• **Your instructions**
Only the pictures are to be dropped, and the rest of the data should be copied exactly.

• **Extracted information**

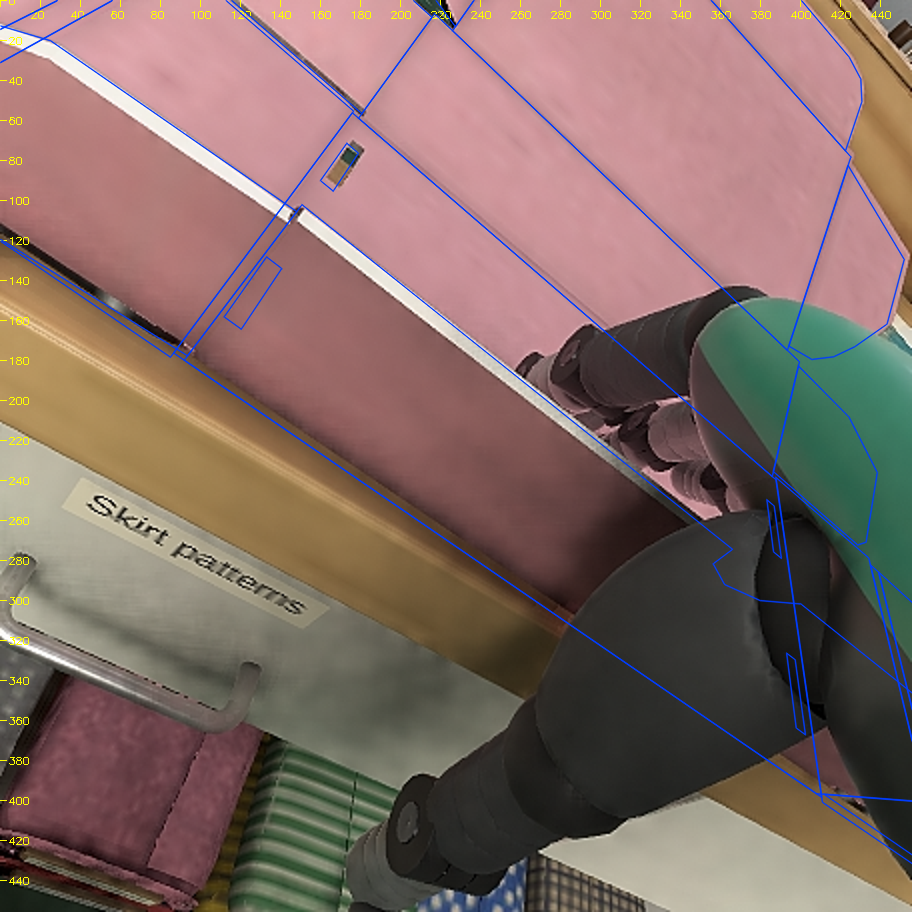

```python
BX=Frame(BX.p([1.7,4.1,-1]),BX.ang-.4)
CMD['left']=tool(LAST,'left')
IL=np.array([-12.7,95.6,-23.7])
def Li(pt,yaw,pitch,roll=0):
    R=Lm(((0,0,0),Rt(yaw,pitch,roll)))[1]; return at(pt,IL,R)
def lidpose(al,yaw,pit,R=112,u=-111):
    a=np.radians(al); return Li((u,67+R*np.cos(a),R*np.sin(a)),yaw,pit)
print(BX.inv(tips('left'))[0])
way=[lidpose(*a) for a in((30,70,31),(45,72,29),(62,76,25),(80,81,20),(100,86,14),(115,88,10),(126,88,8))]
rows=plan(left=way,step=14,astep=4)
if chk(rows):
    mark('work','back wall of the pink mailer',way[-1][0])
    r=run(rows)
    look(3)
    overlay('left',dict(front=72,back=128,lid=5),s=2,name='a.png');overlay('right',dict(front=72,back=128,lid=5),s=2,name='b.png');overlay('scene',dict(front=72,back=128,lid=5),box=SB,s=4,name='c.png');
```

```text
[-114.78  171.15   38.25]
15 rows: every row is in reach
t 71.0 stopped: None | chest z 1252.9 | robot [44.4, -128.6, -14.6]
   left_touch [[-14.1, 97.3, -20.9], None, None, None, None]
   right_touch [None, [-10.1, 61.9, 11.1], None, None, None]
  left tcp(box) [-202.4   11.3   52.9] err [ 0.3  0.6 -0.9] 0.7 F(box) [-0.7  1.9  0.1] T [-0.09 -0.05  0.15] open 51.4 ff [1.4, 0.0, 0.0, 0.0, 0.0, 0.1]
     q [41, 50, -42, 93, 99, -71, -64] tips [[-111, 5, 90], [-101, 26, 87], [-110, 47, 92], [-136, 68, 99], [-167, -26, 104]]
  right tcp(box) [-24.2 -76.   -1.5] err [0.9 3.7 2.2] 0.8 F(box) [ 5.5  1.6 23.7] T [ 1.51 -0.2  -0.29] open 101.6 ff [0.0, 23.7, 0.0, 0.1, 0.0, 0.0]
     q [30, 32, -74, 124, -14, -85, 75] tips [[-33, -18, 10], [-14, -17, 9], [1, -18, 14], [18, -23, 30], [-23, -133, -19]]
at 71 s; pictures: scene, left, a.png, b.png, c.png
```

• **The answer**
```python
BX=Frame(BX.p([1.7,4.1,-1]),BX.ang-.4)
CMD['left']=tool(LAST,'left')
IL=np.array([-12.7,95.6,-23.7])
def Li(pt,yaw,pitch,roll=0):
    R=Lm(((0,0,0),Rt(yaw,pitch,roll)))[1]; return at(pt,IL,R)
def lidpose(al,yaw,pit,R=112,u=-111):
    a=np.radians(al); return Li((u,67+R*np.cos(a),R*np.sin(a)),yaw,pit)
print(BX.inv(tips('left'))[0])
way=[lidpose(*a) for a in((30,70,31),(45,72,29),(62,76,25),(80,81,20),(100,86,14),(115,88,10),(126,88,8))]
rows=plan(left=way,step=14,astep=4)
if chk(rows):
    mark('work','back wall of the pink mailer',way[-1][0])
    r=run(rows)
    look(3)
    overlay('left',dict(front=72,back=128,lid=5),s=2,name='a.png');overlay('right',dict(front=72,back=128,lid=5),s=2,name='b.png');overlay('scene',dict(front=72,back=128,lid=5),box=SB,s=4,name='c.png');
```

```text
[-114.78  171.15   38.25]
15 rows: every row is in reach
t 71.0 stopped: None | chest z 1252.9 | robot [44.4, -128.6, -14.6]
   left_touch [[-14.1, 97.3, -20.9], None, None, None, None]
   right_touch [None, [-10.1, 61.9, 11.1], None, None, None]
  left tcp(box) [-202.4   11.3   52.9] err [ 0.3  0.6 -0.9] 0.7 F(box) [-0.7  1.9  0.1] T [-0.09 -0.05  0.15] open 51.4 ff [1.4, 0.0, 0.0, 0.0, 0.0, 0.1]
     q [41, 50, -42, 93, 99, -71, -64] tips [[-111, 5, 90], [-101, 26, 87], [-110, 47, 92], [-136, 68, 99], [-167, -26, 104]]
  right tcp(box) [-24.2 -76.   -1.5] err [0.9 3.7 2.2] 0.8 F(box) [ 5.5  1.6 23.7] T [ 1.51 -0.2  -0.29] open 101.6 ff [0.0, 23.7, 0.0, 0.1, 0.0, 0.0]
     q [30, 32, -74, 124, -14, -85, 75] tips [[-33, -18, 10], [-14, -17, 9], [1, -18, 14], [18, -23, 30], [-23, -133, -19]]
at 71 s; pictures: scene, left, a.png, b.png, c.png
```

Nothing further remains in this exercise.